There is very little reason to even use an 8 character or 10 character passphrase for your WiFi at home, use some extremely long, randomly generated string containing mixed case, letters, numbers, and symbols. Write it down and hide the paper somewhere. Pretty much any WiFi-enabled device will store your passphrase in the client configuration, so you only need to ever enter it once per device. If you have to flash your device or reformat your computers you just pull out your paper and fill it in. Further, even if you lose the paper since you have physical control of the WiFi router/access point, you can always hard-flash it back to factory settings and create a new password. The “password stored on paper” method is often decried in an office setting, but in your personal home there’s really no reason not to do it as long as you keep the password in a secure place. Now, I wouldn’t write down banking passwords or things of that nature (because then a smart burglar could get access to even more than they normally would), but for a WiFi AP password I see no reason not to just make the key extremely long and store a hard copy.
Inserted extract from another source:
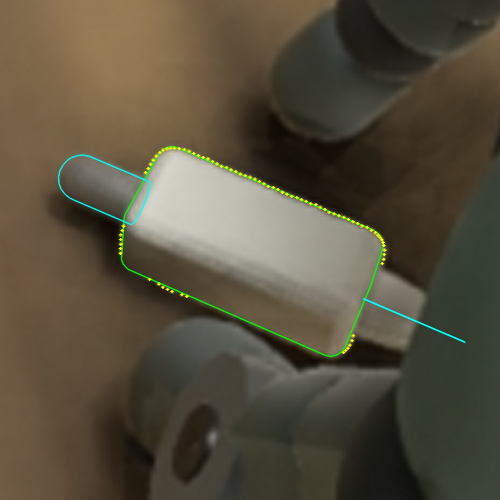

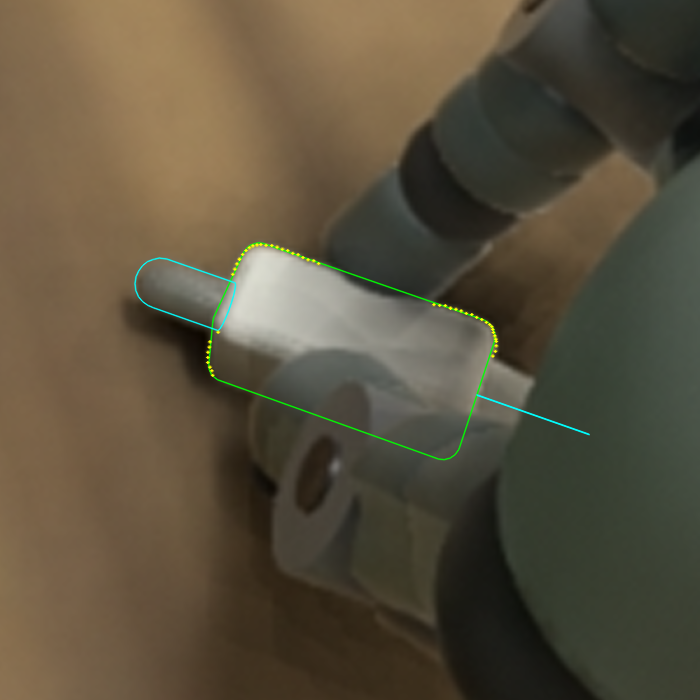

If I’ve physically accessed your home, I can do any number of things to get access to your network. Of course if I’ve physically broken into your home I’m probably after a lot more than just a way to get free internet by leaching your WiFi connection, and that’s probably the least of your concerns at that point.

Annoyingly, WEP is the only one the Nintendo DS/DSi allows. It can’t connect with a WPA/WPA2 protected signal.

Not sure if that’s ever changed but that was the case a few years ago when my kid got one. Hell, I’m not even sure if the Wii did anything other than WEP – I wound up just hooking it up via ethernet cable anyway.

Trust me, I tried all that.
Downloaded the manual, followed everything step-by-step, hit the reset button…nothing.
Tried several times.
Had my brother try it (he is fairly savvy with computers) and he was unsuccessful as well.